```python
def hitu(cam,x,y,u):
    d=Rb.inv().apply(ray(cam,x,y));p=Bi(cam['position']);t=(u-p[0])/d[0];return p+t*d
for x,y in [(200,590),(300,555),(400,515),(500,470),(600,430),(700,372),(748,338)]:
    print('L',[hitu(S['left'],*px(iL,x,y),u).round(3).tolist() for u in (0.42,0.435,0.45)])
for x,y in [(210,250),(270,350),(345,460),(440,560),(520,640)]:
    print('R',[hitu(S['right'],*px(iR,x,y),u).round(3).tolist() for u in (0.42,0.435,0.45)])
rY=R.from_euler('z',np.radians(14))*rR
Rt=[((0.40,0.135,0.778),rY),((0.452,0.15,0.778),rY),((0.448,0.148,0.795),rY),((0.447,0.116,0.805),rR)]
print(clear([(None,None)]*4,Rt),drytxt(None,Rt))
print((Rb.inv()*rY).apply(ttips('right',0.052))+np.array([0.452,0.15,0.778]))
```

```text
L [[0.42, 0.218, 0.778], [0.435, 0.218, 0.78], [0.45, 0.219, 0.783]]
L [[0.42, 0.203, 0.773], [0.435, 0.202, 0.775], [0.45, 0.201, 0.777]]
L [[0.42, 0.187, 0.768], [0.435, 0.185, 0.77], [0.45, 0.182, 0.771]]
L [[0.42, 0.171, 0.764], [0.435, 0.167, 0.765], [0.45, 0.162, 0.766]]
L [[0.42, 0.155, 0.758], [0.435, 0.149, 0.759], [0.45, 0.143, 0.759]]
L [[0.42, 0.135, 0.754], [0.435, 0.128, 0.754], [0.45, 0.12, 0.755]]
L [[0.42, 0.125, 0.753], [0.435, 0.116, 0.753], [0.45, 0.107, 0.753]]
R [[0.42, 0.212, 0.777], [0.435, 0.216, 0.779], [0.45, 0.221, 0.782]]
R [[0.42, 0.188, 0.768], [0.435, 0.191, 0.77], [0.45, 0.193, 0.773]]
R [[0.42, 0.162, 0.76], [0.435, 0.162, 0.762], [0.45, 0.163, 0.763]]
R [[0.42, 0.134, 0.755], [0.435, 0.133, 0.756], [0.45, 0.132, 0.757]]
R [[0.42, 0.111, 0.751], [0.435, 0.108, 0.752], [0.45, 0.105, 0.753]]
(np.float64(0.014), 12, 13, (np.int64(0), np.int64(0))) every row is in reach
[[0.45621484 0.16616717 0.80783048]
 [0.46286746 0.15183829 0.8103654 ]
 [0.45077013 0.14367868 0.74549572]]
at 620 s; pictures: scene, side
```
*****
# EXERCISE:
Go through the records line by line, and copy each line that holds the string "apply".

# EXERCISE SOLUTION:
    d=Rb.inv().apply(ray(cam,x,y));p=Bi(cam['position']);t=(u-p[0])/d[0];return p+t*d
print((Rb.inv()*rY).apply(ttips('right',0.052))+np.array([0.452,0.15,0.778]))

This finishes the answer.